Oxford University Police

Oxford University Police

The Oxford University Police, or Oxford University Constables (popularly known as Bulldogs), was the private police force of the University of Oxford between 1829 and 2003. They carried warrant cards and were empowered to act as police officers within the University precincts and within areas of Oxford within four miles of any University building. As of 2001 the force existed as a private constabulary (a non-Home Office police force) with 40 sworn constables. They were widely recognised for the bowler hats which formed part of their uniform, and formerly had the duty of patrolling outside the Examination Schools alongside the University Proctors, the officials responsible for discipline in the University. They were abolished by the University Council in 2003.


The University Police was originally established as a result of an Act of Parliament in 1825, making it among the oldest police forces in the United Kingdom. In 1829, the same year that the Metropolitan Police Service was established by then-Home Secretary Sir Robert Peel, the Vice-Chancellor of Oxford University signed the "Plan for the Establishment of an Efficient University Police", formalising the powers and duties of the University Constables. They were supervised by the University Proctors, and had disciplinary powers over students.

Until the end of the Second World War, the Constables were considered to be in loco parentis with regard to students of the University, giving them broad disciplinary powers to enforce University rules and regulations.

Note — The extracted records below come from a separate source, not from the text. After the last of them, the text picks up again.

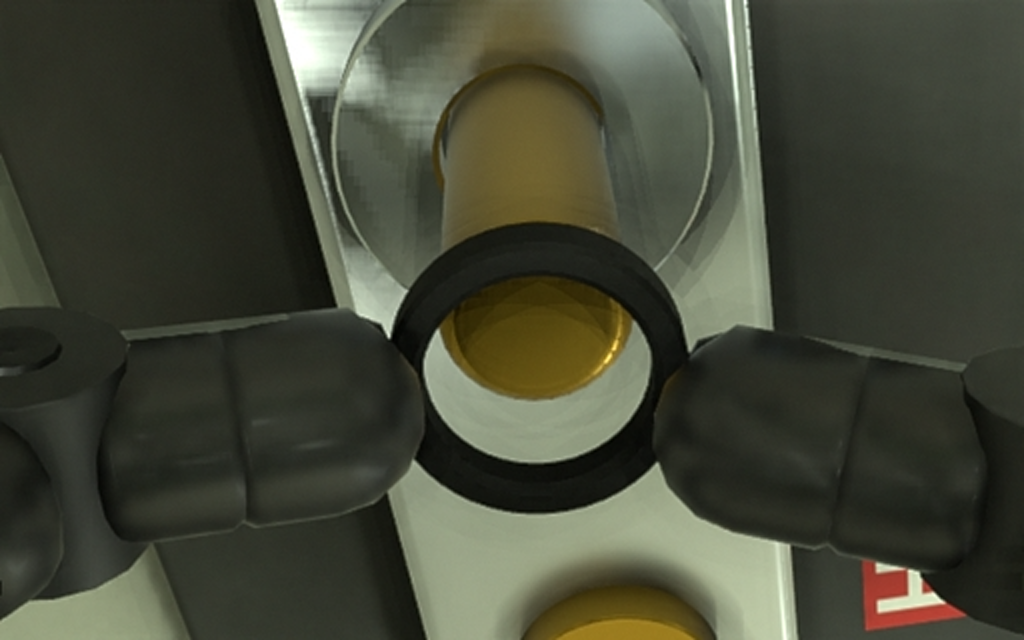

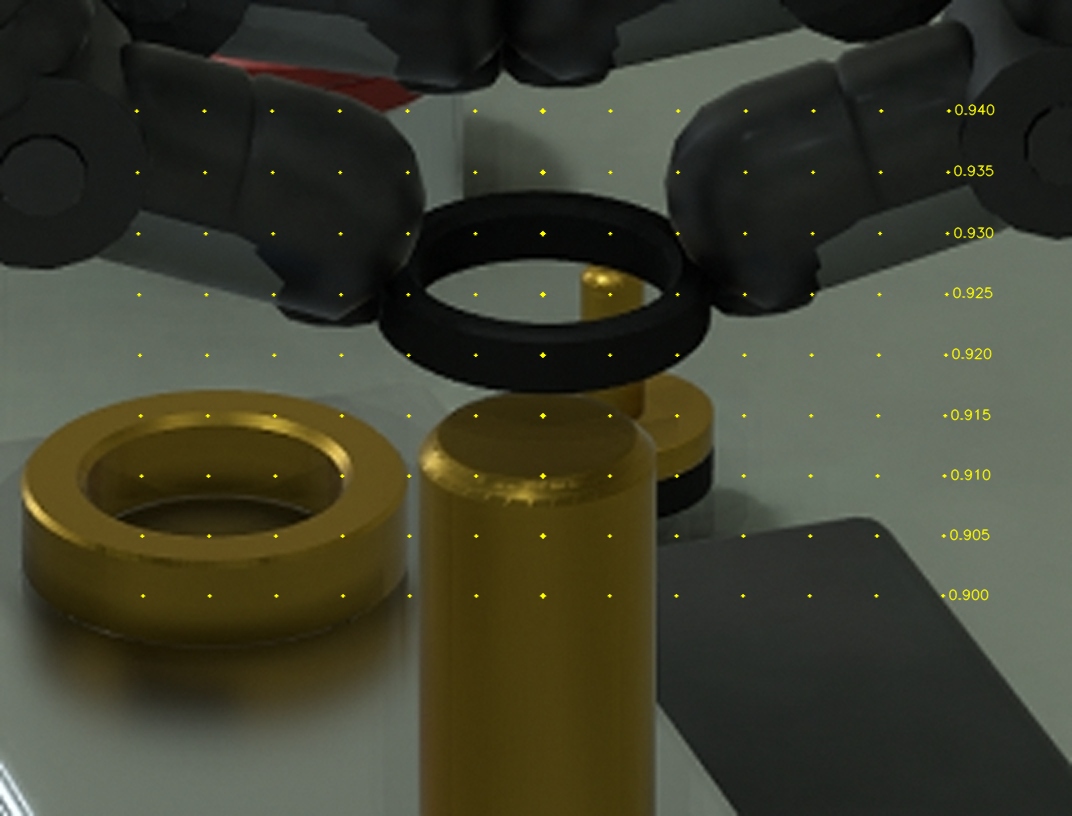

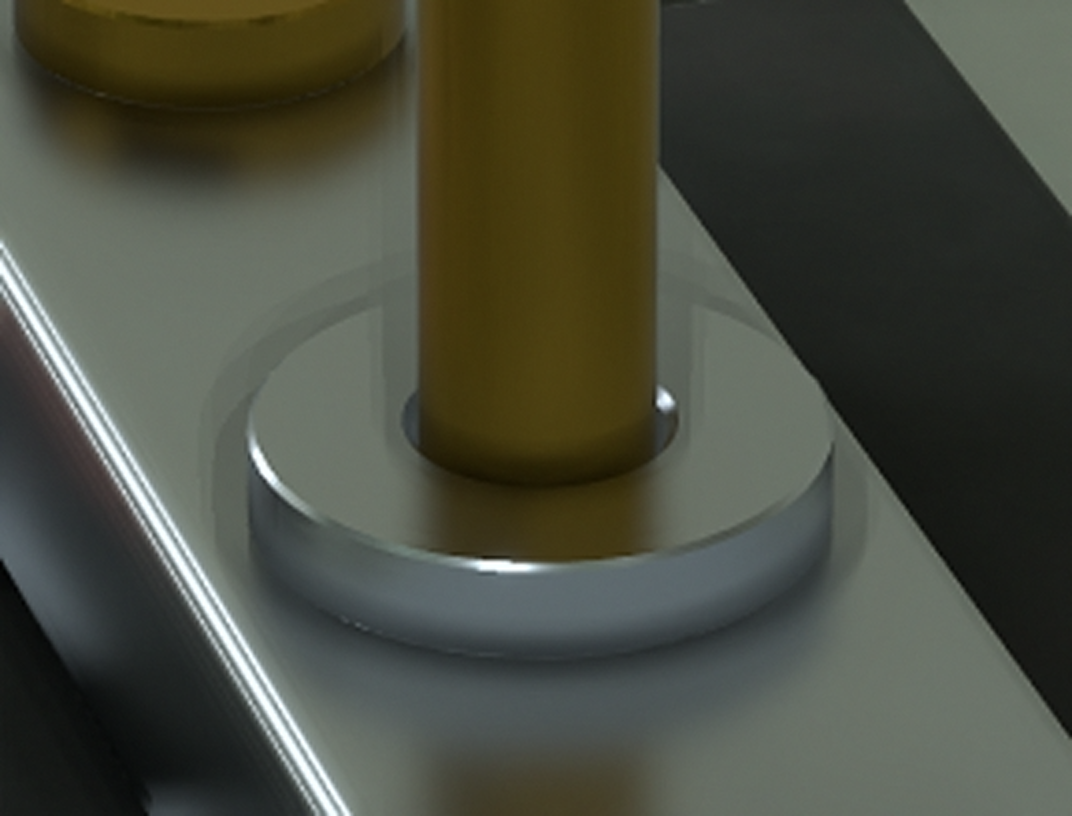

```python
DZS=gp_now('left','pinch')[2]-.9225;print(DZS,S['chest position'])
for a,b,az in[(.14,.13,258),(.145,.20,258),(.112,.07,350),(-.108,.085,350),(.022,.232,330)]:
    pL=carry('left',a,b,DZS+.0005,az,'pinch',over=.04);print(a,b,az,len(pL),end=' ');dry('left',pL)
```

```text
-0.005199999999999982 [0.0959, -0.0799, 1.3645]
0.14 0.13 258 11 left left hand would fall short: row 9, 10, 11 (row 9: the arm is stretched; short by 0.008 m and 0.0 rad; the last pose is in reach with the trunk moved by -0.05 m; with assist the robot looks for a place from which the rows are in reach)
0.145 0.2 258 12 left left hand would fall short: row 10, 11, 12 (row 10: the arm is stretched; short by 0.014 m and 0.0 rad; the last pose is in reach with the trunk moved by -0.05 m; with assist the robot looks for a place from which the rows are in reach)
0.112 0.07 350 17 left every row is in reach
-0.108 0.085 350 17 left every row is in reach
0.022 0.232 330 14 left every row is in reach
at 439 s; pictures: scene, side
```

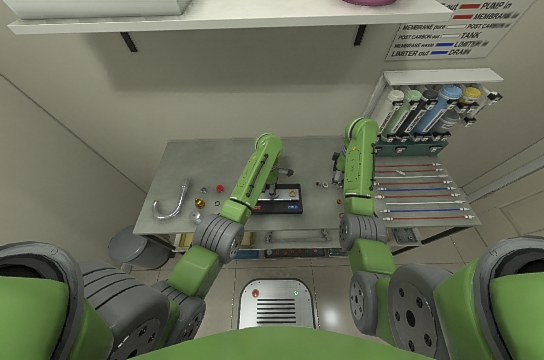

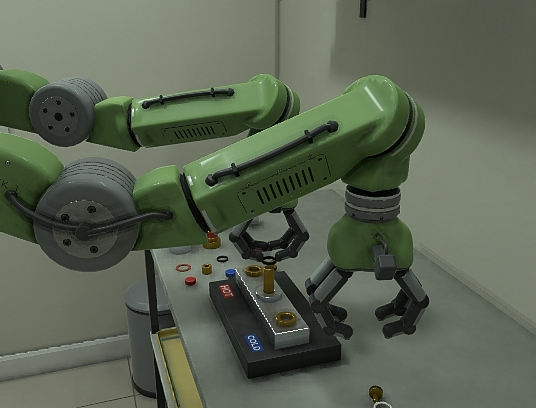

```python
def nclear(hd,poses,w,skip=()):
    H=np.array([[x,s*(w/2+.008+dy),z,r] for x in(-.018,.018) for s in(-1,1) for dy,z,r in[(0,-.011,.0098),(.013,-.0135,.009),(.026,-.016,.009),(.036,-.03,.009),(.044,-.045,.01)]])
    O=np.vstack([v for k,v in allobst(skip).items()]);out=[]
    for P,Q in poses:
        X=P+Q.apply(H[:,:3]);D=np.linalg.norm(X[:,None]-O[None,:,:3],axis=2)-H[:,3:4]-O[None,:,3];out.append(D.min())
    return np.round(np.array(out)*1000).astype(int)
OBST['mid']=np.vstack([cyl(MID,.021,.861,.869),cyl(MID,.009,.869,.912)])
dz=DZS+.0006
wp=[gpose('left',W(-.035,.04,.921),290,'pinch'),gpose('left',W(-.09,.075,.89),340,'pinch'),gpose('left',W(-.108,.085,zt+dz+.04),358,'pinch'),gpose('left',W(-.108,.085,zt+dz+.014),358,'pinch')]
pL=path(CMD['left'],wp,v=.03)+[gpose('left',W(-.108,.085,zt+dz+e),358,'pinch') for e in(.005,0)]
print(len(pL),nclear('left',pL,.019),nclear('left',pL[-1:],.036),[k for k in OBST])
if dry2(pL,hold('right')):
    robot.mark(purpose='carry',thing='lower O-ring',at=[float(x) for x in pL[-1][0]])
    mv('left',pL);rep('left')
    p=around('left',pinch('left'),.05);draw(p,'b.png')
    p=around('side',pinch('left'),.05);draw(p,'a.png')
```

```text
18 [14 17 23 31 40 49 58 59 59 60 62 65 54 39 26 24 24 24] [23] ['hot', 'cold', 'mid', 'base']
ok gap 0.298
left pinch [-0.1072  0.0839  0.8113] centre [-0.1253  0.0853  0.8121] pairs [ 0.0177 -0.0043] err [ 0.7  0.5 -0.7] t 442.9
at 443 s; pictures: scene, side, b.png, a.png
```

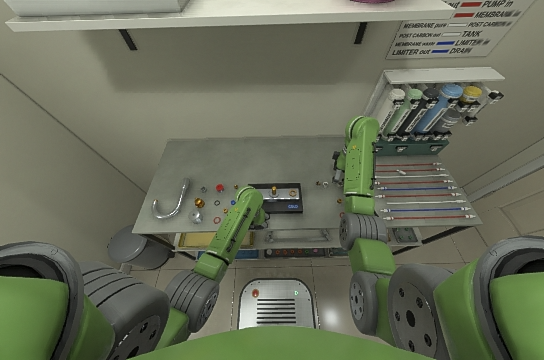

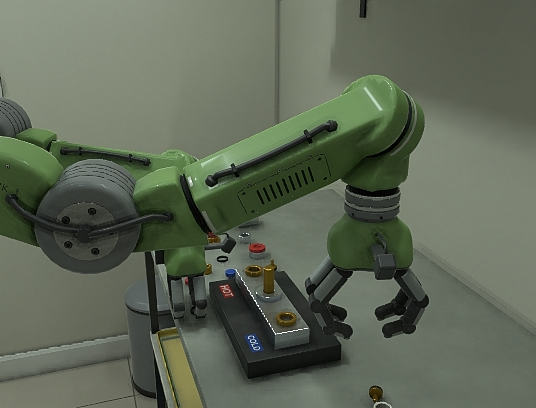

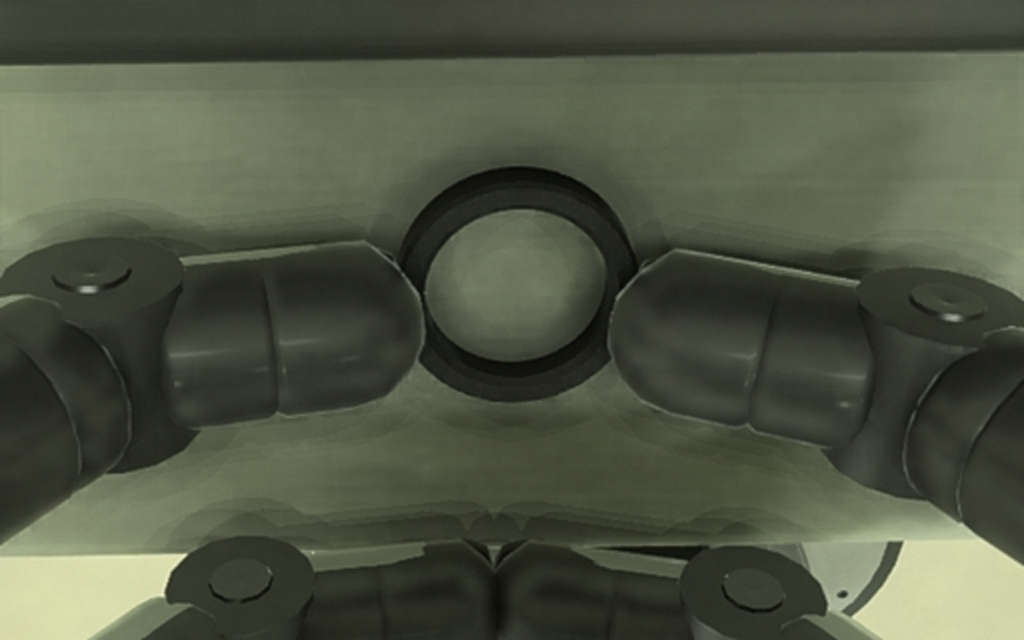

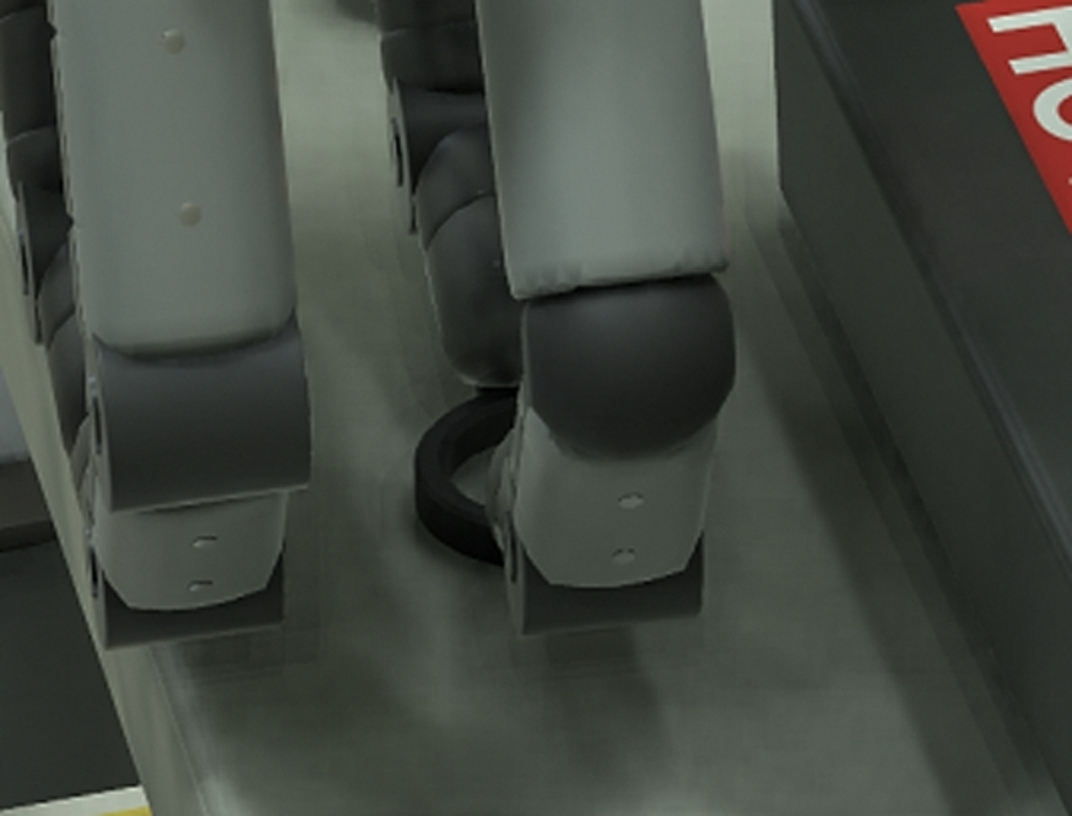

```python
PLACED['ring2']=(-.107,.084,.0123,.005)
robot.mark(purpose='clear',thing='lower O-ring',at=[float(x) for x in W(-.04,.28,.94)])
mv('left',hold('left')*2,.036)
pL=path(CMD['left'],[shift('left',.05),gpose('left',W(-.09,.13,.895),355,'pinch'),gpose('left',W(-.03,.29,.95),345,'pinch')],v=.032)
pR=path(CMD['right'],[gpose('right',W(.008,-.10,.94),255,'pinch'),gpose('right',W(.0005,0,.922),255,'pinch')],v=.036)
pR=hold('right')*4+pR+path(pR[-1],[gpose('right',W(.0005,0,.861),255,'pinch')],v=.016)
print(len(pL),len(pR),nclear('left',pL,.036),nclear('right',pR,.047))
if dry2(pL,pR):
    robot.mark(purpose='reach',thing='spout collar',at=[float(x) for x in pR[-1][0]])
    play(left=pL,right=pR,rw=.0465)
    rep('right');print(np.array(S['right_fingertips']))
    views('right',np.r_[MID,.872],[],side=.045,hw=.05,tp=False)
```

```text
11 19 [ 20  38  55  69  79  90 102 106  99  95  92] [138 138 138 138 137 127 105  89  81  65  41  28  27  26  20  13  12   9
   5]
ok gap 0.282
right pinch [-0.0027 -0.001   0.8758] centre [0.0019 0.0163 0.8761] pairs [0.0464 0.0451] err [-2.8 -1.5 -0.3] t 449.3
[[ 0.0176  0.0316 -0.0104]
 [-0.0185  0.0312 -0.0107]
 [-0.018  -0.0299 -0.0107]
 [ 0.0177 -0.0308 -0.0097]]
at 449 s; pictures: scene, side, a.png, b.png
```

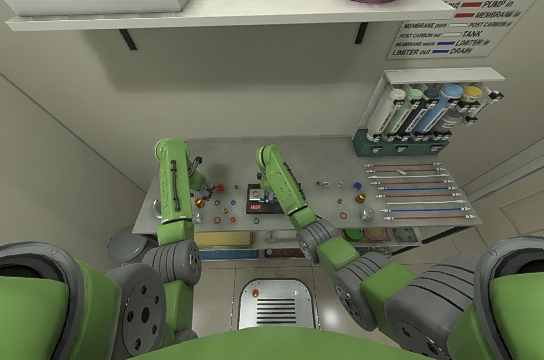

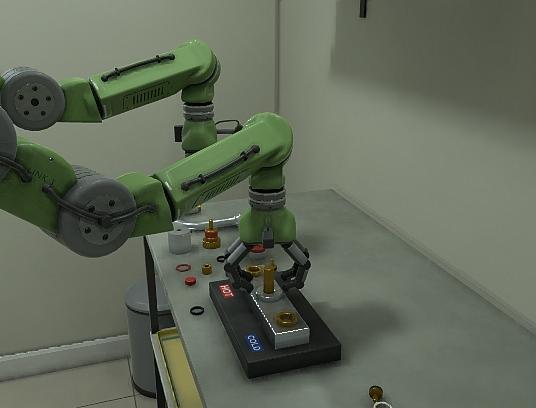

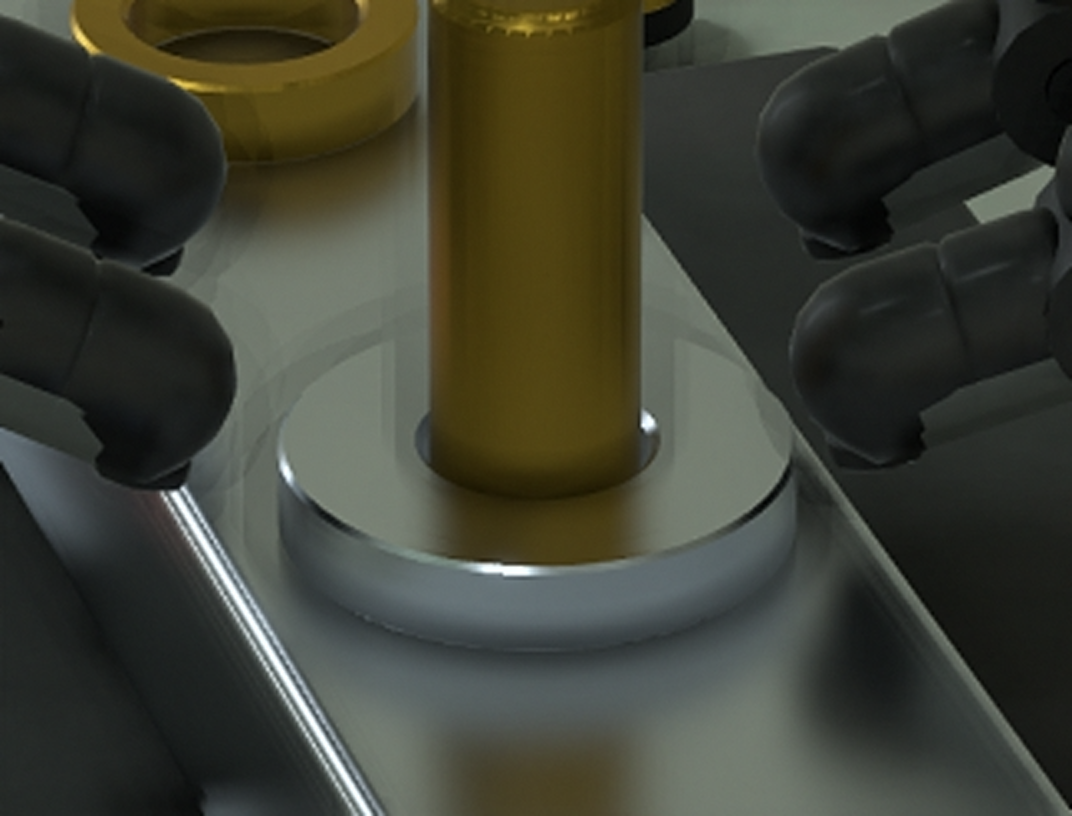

In 2002, a group of local traders in Oxford wrote to Evan Harris, a local Member of Parliament, requesting the removal of the police powers of the Constables over citizens who were not members of the University. They argued that the Constables were "not accountable to any public authority" and described their role as an "anachronism".

After a policy review by the University Council in 2003, the University Police was disbanded when it was decided that it would be too expensive to bring the force up to the required standard of training and implement a multi-tiered complaints procedure.

The circa 40 members of the force were redesignated "Proctors Officers". In recognition of the force's "extraordinary role over almost 180 years" (according to the Senior Proctor), the Constables were not merged with the University's Department of Security Services, but remained under the control of the Proctors. According to the Chancellors' 2003 annual report, these members can still carry out 95% of the duties without constabulary powers.